Tourist keepsake for sure, poured-resin, and not the world's best sculpt, but it is a Horse Guard, whom I prefer to the Lifeguards, around 80/90mm, and one assumes not that old, but not current, as I've recently been checking-out the shops round the theatre district for something else, and haven't seen anything close to this chap.
 
Two hollow-cast nurses, and I thought the one on the right might be Crescent, but someone said they are both Britains, early on the left and later on the right, sort of Crimean War and WWI eras?
 
Crescent.
 
Skybirds.
 
Fantasyland? Or the better originals (check tag)?
 
Odds & Sods.
 
John Begg gave me a tray of small-scale. lead shrapnel, which has a few useful bits in, and which, in time, will get sorted into the rest, the Skybirds pilot is particularly nice, as they gave them several paint schemes, both military and civilian, While Crescent used many colours/shades, over the years.
 
In the last shot, the larger-scale, colonial artilleryman, and mid-19th century red-coat, standing firing, are both complete and will join the cards I display this odd, flat stuff on, while the others will probably go in the 'Don't know what to do with them, but can't chuck them' tub!

Sunday, December 7, 2025

Y is for Yule Lads!

It's always fun finding out how other people do Christmas, because it's not all the modern iconography of Albert, Prince-consort, The Saxe-Coburg-Windsors or Coke Cola, endured by the English-speaking world, with or without crackers!
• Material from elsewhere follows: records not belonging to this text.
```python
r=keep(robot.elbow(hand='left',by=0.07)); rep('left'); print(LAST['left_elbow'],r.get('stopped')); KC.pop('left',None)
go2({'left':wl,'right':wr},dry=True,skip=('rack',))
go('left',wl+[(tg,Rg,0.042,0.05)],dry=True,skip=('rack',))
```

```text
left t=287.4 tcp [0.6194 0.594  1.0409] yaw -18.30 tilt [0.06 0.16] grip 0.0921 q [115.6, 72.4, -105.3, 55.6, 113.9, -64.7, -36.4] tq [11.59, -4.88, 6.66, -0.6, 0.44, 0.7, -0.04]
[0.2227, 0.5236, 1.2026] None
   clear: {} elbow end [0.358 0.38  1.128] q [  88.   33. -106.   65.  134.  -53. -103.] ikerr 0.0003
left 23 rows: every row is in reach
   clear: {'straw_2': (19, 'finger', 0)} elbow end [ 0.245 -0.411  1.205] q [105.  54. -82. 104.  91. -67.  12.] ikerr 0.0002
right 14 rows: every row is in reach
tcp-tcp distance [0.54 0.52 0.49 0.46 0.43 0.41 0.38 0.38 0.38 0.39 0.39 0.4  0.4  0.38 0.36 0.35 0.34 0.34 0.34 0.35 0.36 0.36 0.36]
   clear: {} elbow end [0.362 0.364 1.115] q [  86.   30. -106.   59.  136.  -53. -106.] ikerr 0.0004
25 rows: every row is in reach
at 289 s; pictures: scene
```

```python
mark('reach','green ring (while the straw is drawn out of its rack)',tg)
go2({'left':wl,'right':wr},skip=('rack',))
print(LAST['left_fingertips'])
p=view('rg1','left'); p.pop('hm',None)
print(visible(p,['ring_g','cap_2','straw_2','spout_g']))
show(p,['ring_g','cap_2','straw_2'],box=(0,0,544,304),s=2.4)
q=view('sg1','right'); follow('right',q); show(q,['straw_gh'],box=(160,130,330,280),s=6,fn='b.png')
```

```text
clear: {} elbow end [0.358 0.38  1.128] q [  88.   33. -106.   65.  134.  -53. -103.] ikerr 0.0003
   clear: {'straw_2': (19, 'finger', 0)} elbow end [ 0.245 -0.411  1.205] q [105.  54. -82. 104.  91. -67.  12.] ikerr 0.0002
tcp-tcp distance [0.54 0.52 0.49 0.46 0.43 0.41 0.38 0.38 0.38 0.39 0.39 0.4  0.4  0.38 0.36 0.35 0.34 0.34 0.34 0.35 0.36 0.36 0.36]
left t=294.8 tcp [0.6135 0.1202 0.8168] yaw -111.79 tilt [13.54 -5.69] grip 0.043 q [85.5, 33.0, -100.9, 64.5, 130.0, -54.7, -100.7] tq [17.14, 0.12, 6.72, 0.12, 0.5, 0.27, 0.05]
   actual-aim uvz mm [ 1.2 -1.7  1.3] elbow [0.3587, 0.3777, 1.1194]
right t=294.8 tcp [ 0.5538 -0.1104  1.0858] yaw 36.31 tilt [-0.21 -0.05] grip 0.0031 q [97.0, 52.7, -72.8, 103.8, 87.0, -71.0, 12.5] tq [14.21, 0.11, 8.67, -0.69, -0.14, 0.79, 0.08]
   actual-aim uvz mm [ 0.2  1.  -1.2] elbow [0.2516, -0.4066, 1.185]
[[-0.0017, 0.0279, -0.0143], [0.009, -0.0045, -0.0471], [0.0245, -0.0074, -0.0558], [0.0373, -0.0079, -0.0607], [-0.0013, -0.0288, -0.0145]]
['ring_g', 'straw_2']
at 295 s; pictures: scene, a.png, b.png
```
And I well remember nearly having a fight with Krampus and his 'pals' in an Austrian pension one cold night in December!
 
In Iceland, they have the Yule Lads, a bunch of Icelandic Troll types (more to come on them), who fool about at this time of year, each having a day between the 12th and the 24th, in the lead-up to the big day, almost an half-advent of annoyance! Brian Berke, roving reporter, sent some shots he took in Iceland, and off down the rabbit-hole I went!
 
They actually leave little gifts in children's shoes, the equivalent of our stockings, but lesser, yet daily! However, if you've been bad, you might get a rotten potato, or a sour-onion!
 
This is Pottaskefill (Pot-Scraper, December 16th), he scrapes the food remains from the pots and pans!
 
While Skyrgámur (Skyr-Gobbler, December 19th) loves skyr (Icelandic traditional yogurt-type dairy-produce), and if you don't leave some out for him, he'll just steal it!
 
Ketkrókur (Meat-Hook, December 23th), he steals meat, gripping it with a hook! Another steals sausages!
 
Þvörusleikir (Spoon-Licker, December 15th), he steals spoons to lick them clean, but there isn’t much food left on spoons, so he is supposed to be scrawny, this one looks well-accommodated with bounteous spoons! Presumably, the spoons quietly reappear in the drawers when little people have forgotten them?
 
You'll have to Google the rest yourselves! And there are a couple of equally (supposedly) execrable parents and a dodgy cat! Many thanks to Brian for the introduction, to something completely different!